When an operation declares NoMemoryEffect, it's asserting: "I don't participate in memory ordering." Passes can reorder, eliminate, or duplicate it without breaking program semantics.

AlwaysSpeculatable: The Safety Contract

Declares the operation is:

  • Safe to execute early - Before knowing if result is needed
  • Won't crash - No null pointer dereferences, divide-by-zero, etc.
  • Won't hang - Terminates in bounded time
  • No observable effects - Executing it speculatively doesn't change program behavior

Why speculatability matters:

Some operations are memory-safe but still dangerous to execute speculatively:

// Not speculatable - might divide by zero
%result = arith.divsi %a, %b : i32

// Not speculatable - might access invalid memory
%result = memref.load %ptr : memref<i32>

// Not speculatable - has observable side effects
func.call @print(%msg) : (i32) -> ()

Even if an operation doesn't touch memory, it might crash or have effects that make early execution wrong. AlwaysSpeculatable asserts: "It's safe to execute me whenever."

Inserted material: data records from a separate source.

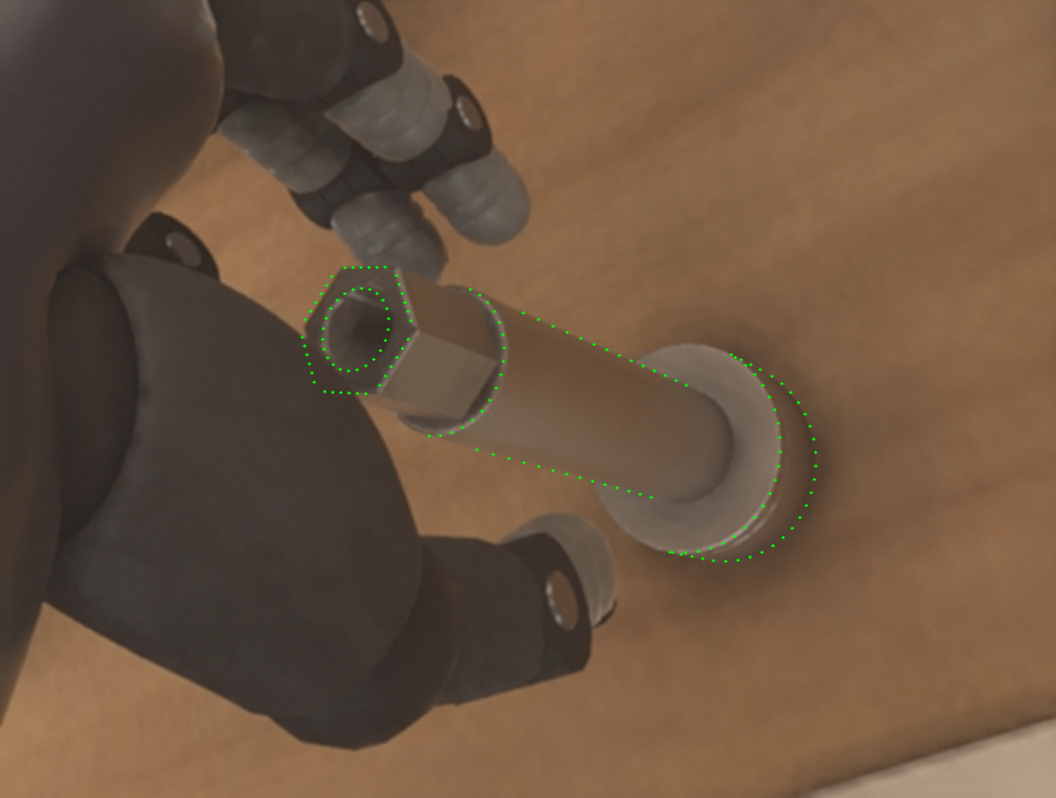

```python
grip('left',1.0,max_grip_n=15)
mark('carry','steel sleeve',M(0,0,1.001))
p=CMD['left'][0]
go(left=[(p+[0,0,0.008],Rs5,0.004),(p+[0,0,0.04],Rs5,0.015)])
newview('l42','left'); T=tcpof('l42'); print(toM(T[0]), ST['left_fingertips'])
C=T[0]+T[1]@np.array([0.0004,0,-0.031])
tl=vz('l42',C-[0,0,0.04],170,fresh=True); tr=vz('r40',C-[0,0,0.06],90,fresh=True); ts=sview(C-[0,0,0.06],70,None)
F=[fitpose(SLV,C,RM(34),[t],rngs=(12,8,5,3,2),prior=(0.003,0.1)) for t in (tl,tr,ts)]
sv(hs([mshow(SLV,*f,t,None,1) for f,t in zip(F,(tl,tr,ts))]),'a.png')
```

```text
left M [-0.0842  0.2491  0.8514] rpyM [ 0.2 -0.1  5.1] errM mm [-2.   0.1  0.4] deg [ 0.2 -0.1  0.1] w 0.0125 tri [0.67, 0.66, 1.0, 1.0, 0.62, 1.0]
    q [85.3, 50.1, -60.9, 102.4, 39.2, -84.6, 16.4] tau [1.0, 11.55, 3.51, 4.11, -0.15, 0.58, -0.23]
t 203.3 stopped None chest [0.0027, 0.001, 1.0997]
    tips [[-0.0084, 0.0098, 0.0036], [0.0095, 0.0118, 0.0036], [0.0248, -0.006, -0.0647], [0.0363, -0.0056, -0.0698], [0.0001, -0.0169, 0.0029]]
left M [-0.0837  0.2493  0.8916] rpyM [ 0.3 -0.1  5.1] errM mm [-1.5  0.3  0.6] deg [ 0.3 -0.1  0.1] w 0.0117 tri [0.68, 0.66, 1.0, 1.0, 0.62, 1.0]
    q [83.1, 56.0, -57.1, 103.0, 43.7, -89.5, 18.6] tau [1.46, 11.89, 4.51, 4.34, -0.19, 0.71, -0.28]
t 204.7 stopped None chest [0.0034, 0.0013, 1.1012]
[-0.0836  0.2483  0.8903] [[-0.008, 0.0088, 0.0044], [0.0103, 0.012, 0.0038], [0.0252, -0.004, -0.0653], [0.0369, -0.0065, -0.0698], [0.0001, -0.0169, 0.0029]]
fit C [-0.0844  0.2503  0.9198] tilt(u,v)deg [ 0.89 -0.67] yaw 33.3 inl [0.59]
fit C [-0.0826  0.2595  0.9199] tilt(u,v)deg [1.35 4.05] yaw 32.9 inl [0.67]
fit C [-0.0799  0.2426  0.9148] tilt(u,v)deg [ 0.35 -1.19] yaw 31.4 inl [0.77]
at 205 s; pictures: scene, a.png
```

The Combination: Pure = NoMemoryEffect + AlwaysSpeculatable

Together, these traits say:

  1. "I don't touch memory" (NoMemoryEffect)
  2. "I'm safe to run anytime" (AlwaysSpeculatable)

This combination unlocks maximum optimization freedom. Passes can:

  • Move the operation anywhere (no memory dependencies)
  • Execute it speculatively (safe to run early)
  • Duplicate it (no side effects to worry about)
  • Eliminate it (if result unused, has no effect)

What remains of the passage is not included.